Ojalá hubiera escuchado la noticia ayer en la mañana, mientras tenía una breve conversación con el autor de Satanás cabalga mi alma. Habría pagado por ver la reacción de Julio Prado antes de escribir en Facebook que Dylan no va porque de seguro tiene una cita ya arreglada en el Camip.
La noticia no sorprende, y tampoco me consume la energía que no me sobra en días en los cuales me agoto con rapidez, incluso sin perseguir la superluna y sin reflexionar demasiado sobre los resultados electorales que le entregaron los códigos nucleares a un hombre de cabello naranja, y no a la amable señora que ignoró el golpe de Estado en Honduras y decidió no llamarlo golpe.
Tal vez mi cansancio obedece a que comienzo a sentir nostalgia porque se acercan las festividades del fin de año y, con ellas, mi oportunidad anual de expresar mi más profundo espíritu anti Navidad comercial.
Ante la amenaza de escuchar el burrito sabanero o Jingle Bells, va siendo hora de rescatar mis viejas grabaciones de Black Sabbath. Children of the Grave lleva al menos 20 años de comprobarse como ese antídoto capaz de mantenerme medianamente cuerdo entre las ofertas, las hordas nómadas de zombis que se dejan el aguinaldo en los centros comerciales y la estética de invierno nórdico con nieve, mucha nieve, que invade las calurosas calles del cambio climático centroamericano.
Children of tomorrow live in the tears that fall today.
Will the Sun rise up tomorrow bringing peace in any way?
Children of the Grave fue incluida en Master of Reality. Y tal vez es una hermana menor de War Pigs. Sencillamente perversa y generosamente antibélica, muy adecuada a los tiempos de abrazar la incertidumbre que parecen venirse.

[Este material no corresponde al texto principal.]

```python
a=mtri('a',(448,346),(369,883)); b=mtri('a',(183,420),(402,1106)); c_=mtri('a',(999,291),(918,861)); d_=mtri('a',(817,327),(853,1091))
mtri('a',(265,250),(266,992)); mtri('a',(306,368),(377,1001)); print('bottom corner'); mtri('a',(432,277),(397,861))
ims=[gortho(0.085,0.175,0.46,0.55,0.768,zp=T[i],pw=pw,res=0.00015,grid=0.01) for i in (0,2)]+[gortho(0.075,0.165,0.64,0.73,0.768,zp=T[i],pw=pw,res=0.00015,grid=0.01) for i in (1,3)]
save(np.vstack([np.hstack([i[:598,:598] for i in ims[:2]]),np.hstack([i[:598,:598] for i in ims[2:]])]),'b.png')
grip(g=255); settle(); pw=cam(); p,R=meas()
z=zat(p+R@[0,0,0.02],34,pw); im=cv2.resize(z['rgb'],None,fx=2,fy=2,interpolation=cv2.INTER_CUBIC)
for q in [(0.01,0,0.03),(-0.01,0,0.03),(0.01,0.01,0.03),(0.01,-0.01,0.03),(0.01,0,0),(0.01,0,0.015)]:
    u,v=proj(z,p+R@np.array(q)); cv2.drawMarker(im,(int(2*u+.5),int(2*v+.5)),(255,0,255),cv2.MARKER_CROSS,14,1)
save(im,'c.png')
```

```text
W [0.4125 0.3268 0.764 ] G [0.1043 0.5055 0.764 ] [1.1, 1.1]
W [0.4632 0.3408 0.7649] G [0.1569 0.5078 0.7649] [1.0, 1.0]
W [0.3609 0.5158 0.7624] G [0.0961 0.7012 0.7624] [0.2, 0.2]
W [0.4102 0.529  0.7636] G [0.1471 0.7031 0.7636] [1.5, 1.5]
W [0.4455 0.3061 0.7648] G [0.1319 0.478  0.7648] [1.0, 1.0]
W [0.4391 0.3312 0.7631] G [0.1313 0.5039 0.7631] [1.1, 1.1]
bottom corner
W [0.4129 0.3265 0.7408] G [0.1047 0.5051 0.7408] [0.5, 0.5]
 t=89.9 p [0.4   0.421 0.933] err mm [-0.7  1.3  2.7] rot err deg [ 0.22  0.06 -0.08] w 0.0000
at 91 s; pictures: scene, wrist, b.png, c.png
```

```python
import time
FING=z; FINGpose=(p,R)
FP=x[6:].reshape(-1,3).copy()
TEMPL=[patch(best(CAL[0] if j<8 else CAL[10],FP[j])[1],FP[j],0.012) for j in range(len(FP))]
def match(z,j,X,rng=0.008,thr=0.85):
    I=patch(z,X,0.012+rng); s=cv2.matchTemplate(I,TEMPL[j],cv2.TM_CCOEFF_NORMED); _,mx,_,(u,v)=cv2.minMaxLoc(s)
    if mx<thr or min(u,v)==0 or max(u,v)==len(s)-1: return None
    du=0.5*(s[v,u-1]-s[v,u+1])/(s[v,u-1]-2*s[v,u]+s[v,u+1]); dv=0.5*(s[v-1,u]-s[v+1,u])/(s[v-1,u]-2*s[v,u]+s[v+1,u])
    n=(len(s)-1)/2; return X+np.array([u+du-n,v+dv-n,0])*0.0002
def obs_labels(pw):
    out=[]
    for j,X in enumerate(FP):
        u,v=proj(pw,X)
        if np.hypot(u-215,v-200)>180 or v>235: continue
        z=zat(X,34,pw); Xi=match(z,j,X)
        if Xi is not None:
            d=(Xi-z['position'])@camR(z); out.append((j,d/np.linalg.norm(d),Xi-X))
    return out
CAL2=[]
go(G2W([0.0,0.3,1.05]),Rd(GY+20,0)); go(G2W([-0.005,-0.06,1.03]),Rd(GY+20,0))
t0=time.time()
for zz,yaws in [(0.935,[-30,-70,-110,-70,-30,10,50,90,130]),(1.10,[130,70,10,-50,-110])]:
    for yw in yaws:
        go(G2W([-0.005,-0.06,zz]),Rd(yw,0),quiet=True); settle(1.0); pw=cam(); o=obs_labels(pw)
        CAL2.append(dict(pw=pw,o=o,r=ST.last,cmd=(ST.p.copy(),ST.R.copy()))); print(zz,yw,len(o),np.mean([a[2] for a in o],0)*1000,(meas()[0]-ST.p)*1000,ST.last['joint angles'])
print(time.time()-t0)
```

Gracias, Tommy Iommi. Sin ti no habría sobrevivido a varios diciembres, de esos que en mi ciudad empezaban con las corridas de toros (ahora prohibidas por la Revolución Ciudadana, que no sabe con qué reemplazarlas tan cerca de las elecciones generales) y terminaban en pirotecnia y años viejos (monigotes rellenos de aserrín que generalmente representan al presidente de turno) que se queman la noche del 31.
La narrativa furiosa de Enter Sandman me hace pensar en fórmulas para sobrevivir este diciembre de importadores que juegan con el tipo de cambio. Eso me lleva a aconsejar una playlist navideña con música para un convivio de metaleros y bluseros que huyen de los villancicos, la cual me atrevo a describir así:
Por ejemplo, empezar con Dog Scratched Ear, de los Henry’s Funeral Shoe, un muy ecléctico blues que es potencialmente una amenaza para convertir un día ordinario en algo memorable, y tropezarse después con Call of the Wild, de LA Bastard, una banda rockabilly de Melbourne, Australia, que me recuerda que hay gente que sabe exactamente cómo conjugar una guitarra eléctrica con una gran voz. (¿Dónde diablos estaban el verano pasado? ¡Habría ido a escucharlos!).
Por alguna razón puramente nostálgica incluyo Pass This On y Heartbeats, de The Knife, un dueto sueco que ganó varios premios locales, pero que nunca asistió a recogerlos. José González haría después una versión extraordinaria de esta última canción. De la misma forma, acabo de ver Trainspotting (seguramente la enésima vez) y no puedo dejar fuera Lust for Life, de Iggy Pop, igual que no se puede ignorar Into the Black, de los impresionantes Samsara Blues Experiment; Fever, de los Black Keys; o Mind Mischief, de Tame Impala.
Podría seguir con esta lista de sugerencias, pero todo debe ser puesto en pausa: hay una crisis severa que atender. Mi hija mayor llora con desesperación. «¡Mi hermana tenía abierto mi diario y estaba leyendo mis secretos!». Respiro profundo y cuento hasta 100 (millones). «Isabel —intento decir despacio—, tu hermana tiene cinco años y todavía no aprende a leer».
Y regreso al sofá con mi esposa y una memorable Total Control, de The Motels. A veces la vida es buena y me deja armar toda esta diatriba mientras acepto mi destino cuando me comunican que es hora de ir sacando el árbol de Navidad de la bodega.